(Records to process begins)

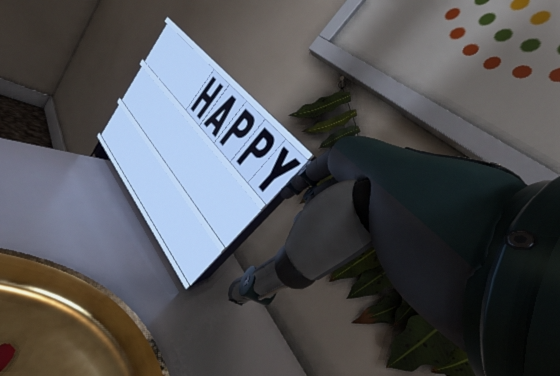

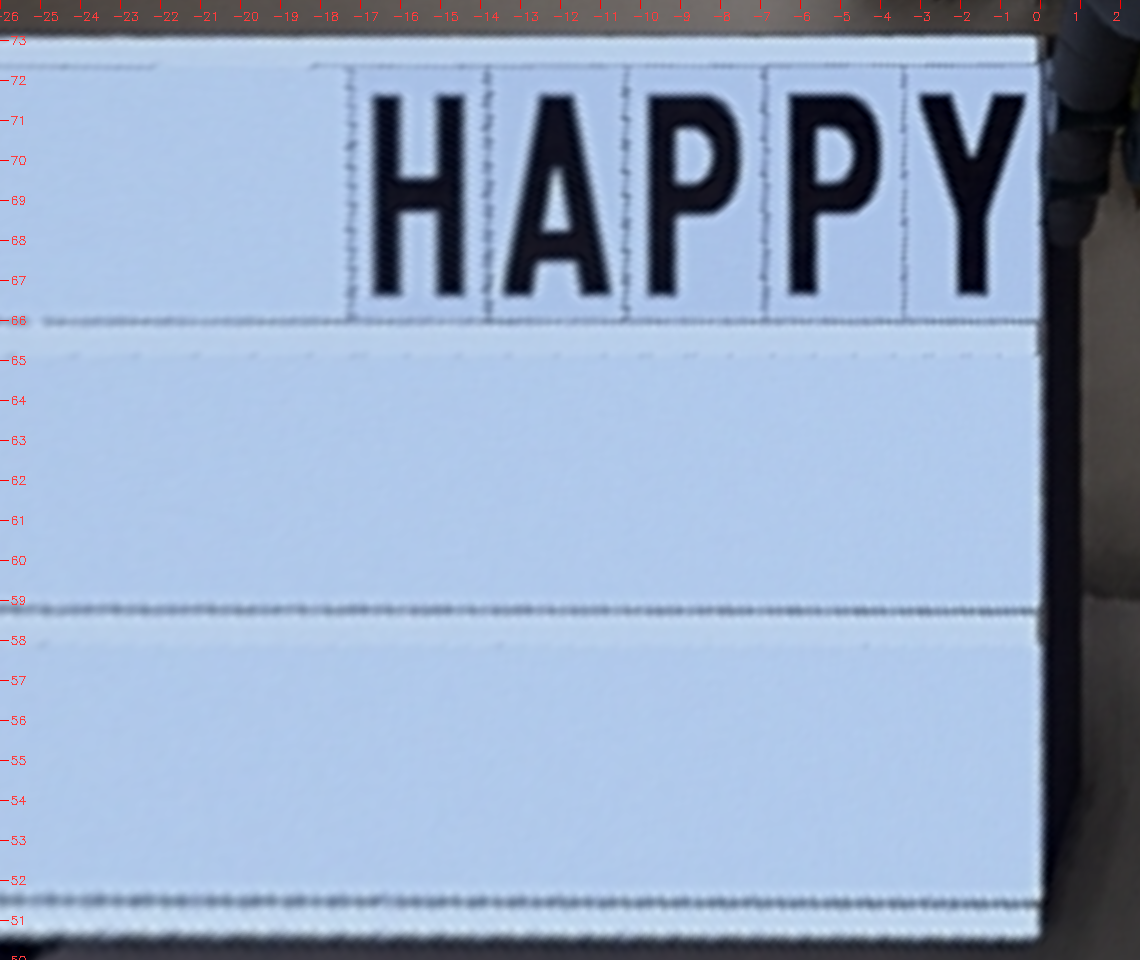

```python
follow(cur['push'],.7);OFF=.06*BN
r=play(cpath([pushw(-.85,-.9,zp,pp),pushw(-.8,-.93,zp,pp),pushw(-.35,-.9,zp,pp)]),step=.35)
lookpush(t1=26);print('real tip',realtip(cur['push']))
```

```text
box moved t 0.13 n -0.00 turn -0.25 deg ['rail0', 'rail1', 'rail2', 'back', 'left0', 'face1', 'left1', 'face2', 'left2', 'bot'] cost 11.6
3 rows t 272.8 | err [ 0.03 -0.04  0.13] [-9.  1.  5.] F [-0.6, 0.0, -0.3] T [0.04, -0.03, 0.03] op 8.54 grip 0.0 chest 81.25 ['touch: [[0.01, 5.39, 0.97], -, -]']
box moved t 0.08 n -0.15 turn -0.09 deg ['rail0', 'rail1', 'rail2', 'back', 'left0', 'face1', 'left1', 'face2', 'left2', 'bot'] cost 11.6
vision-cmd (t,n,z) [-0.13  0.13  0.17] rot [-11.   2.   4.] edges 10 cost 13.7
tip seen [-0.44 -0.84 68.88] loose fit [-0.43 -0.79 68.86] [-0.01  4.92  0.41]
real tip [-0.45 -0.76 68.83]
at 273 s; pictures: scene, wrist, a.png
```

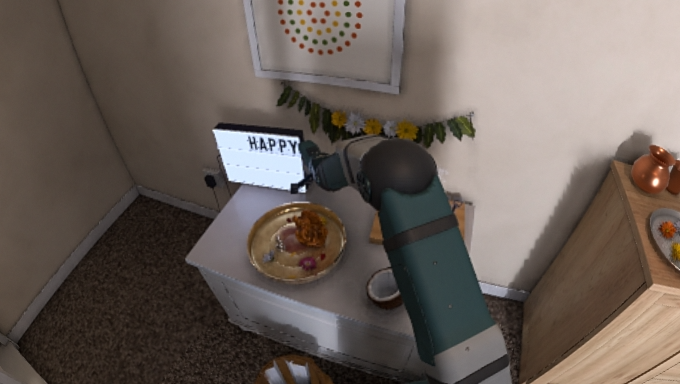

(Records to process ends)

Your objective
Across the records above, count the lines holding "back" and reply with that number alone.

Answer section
2